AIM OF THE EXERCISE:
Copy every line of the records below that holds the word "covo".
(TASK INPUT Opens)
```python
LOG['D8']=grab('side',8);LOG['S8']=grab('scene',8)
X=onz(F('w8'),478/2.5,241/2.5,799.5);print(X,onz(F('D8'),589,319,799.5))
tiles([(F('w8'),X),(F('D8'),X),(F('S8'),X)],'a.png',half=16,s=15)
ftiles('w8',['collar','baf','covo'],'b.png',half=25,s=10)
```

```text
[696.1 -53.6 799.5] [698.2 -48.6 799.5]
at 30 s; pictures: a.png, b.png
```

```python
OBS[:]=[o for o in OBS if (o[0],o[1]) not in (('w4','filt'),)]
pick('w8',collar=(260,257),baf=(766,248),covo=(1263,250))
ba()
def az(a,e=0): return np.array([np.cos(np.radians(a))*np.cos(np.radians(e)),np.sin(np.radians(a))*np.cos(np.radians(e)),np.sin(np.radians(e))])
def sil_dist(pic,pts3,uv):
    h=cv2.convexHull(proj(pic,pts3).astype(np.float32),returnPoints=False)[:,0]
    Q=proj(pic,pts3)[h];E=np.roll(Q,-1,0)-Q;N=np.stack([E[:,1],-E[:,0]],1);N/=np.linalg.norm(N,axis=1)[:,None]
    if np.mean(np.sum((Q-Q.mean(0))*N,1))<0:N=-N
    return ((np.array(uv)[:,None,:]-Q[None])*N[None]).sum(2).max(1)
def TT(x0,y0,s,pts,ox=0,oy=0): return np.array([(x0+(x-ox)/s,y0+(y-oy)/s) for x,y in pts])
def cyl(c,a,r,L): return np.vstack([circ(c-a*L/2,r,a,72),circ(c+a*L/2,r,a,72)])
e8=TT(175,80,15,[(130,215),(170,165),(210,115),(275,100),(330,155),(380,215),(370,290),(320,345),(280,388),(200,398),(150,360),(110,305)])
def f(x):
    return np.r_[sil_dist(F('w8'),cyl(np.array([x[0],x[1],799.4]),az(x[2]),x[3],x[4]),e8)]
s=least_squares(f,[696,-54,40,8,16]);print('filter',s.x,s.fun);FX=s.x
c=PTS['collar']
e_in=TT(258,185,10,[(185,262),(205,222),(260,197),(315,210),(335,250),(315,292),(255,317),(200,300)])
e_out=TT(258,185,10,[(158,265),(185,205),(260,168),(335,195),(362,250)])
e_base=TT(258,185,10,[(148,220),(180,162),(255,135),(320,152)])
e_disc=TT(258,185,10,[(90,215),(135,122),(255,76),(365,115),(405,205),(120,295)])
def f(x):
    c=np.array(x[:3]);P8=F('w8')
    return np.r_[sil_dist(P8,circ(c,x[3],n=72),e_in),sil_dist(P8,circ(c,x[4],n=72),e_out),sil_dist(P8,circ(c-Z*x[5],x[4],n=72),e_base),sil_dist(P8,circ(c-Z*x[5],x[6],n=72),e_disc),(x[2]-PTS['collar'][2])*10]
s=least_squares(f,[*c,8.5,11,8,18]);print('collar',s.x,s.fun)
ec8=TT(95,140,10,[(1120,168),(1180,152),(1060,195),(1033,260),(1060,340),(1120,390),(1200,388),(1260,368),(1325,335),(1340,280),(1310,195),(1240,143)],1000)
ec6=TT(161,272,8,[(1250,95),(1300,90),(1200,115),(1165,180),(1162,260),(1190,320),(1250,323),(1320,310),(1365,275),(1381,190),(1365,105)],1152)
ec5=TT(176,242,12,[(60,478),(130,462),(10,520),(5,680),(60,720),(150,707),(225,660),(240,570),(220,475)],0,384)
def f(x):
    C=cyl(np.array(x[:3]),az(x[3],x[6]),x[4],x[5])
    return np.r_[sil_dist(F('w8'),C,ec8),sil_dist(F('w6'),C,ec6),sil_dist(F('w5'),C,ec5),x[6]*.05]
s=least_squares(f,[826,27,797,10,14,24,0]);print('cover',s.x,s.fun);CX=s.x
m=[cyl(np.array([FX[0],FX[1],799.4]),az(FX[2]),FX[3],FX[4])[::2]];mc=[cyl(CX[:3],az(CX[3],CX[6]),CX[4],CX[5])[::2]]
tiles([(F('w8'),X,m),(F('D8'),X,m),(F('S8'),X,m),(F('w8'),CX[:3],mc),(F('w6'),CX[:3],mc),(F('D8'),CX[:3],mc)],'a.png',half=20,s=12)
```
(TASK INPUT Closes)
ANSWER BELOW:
ftiles('w8',['collar','baf','covo'],'b.png',half=25,s=10)
pick('w8',collar=(260,257),baf=(766,248),covo=(1263,250))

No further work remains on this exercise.